Le due navi sembrano fare rotta su Porto Empedocle (Ag), ma non è detto che sia la costa Agrigentina la “prescelta” per lo sbarco. I due pattugliatori, il Monte Sperone della Guardia di finanza e il Protector del dispositivo Frontex, da più di un’ora stanno navigando verso Nord. La Capitaneria di porto di Porto Empedocle è in attesa di conoscere dal centro di coordinamento di Roma l’approdo delle due unità navali. Non c’è ancora alcuna certezza che la loro destinazione sia la costa agrigentina; sembra, infatti, prendere corpo l’ipotesi che il porto di sbarco possa essere quello di Pozzallo, nel Ragusano.
Il ministro dell’Interno Matteo Salvini ha informato della situazione dei migranti a bordo delle navi della Gdf e di Frontex il premier Giuseppe Conte ribadendo la sua linea: nessun porto italiano per i migranti. “Occorre un atto di giustizia, rispetto e coraggio per contrastare i trafficanti e stimolare un intervento europeo”, avrebbe sottolineato Salvini a Conte, insistendo sull’opportunità che alle due navi venga data indicazione di fare rotta verso Malta o la Libia. Dunque, avrebbe ribadito, non verrà dato accesso ai porti italiani.
Nella telefonata con il premier, secondo quanto si apprende, Salvini avrebbe ribadito la sua volonta’ di non cedere. ‘In Italia si arriva solo con mezzi legali’ ha sottolineato al presidente del Consiglio, ripetendo che i migranti a bordo delle due navi della Gdf e di Frontex ‘si nutrono e si curano, mettendo in salvo donne e bambini’ ma per loro non ci sara’ ‘alcun porto’ in Italia. ‘Non possiamo cedere – avrebbe ribadito Salvini -; la nostra fermezza salverà tante vite e garantirà sicurezza a tutti’. A Conte il titolare del Viminale avrebbe infine segnalato che da quando il governo si e’ insediato, ci sono stati 27mila sbarchi in meno rispetto allo stesso periodo dell’anno scorso e, dunque, non bisogna ‘mostrare debolezze’.

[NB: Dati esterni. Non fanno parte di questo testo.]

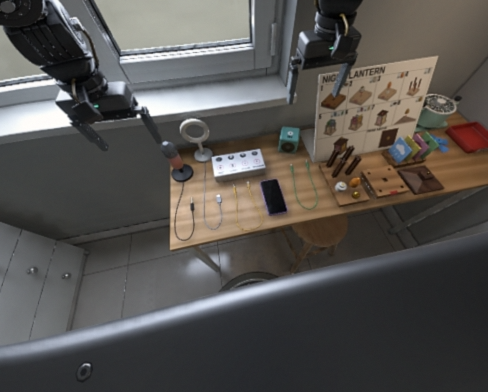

Due donne incinte e un bambino, che erano sul barcone con 450 migranti, sono stati trasportati nell’ospedale Civico di Palermo da personale dell’Elisoccorso che li ha prelevati a Lampedusa, dove erano stati portati per i primi soccorsi. Secondo quanto si apprende, sono in discrete condizioni di salute. Nell’isola delle Pelagie ci sono altri tre migranti in attesa di essere trasferiti in ospedali della Sicilia con il 118: un giovane fortemente disidratato, un uomo con un’otite ed un altro paziente.

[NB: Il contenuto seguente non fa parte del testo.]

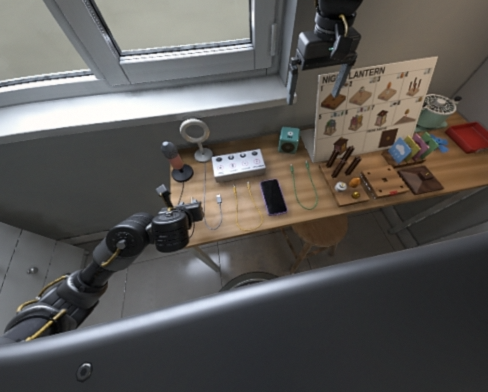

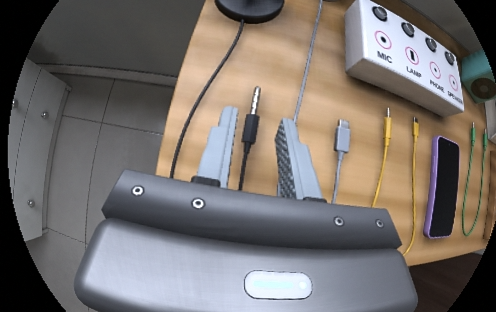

Il premier Giuseppe Conte sta lavorando “per un accordo con gli altri paesi Ue per una redistribuzione immediata dei 450. Se non ci sono risposte dai partner e in queste condizioni ai 450 non sarà consentito di sbarcare”. Lo riferiscono fonti di governo, al termine di una “lunga e cordiale” telefonata con Matteo Salvini. Le due ipotesi alternative sono “contatti con la Libia per il loro eventuale rientro sulle coste libiche da dove sono partiti o la permanenza a bordo delle navi dove fare riconoscimenti ed esame richieste”.
E’ arrivata nella rada di Pozzallo, in Sicilia, la nave ‘Protector’ di Frotex con a bordo 176 migranti trasbordati la scorsa notte dal barcone proveniente dalla Libia. Il pattugliatore della Gdf, con a bordo gli altri 266 migranti, si trova, invece, al momento al limite delle acque territoriali. Le due imbarcazioni attendono disposizioni. Intanto a bordo delle due navi arriveranno viveri e medicine oltre ad una equipe di medici.
Una donna colta da malore mentre era a bordo della nave ‘Protector’ del dispositivo Frontex è stata soccorsa e portata a terra, a Pozzallo, con una motovedetta. E’ in corso anche lo sbarco dei suoi figli, neonati. Il pattugliatore si vede in lontananza dalla spiaggia del Ragusano e molti, tra bagnanti e curiosi, la stanno fotografando con i cellulari.(ANSA)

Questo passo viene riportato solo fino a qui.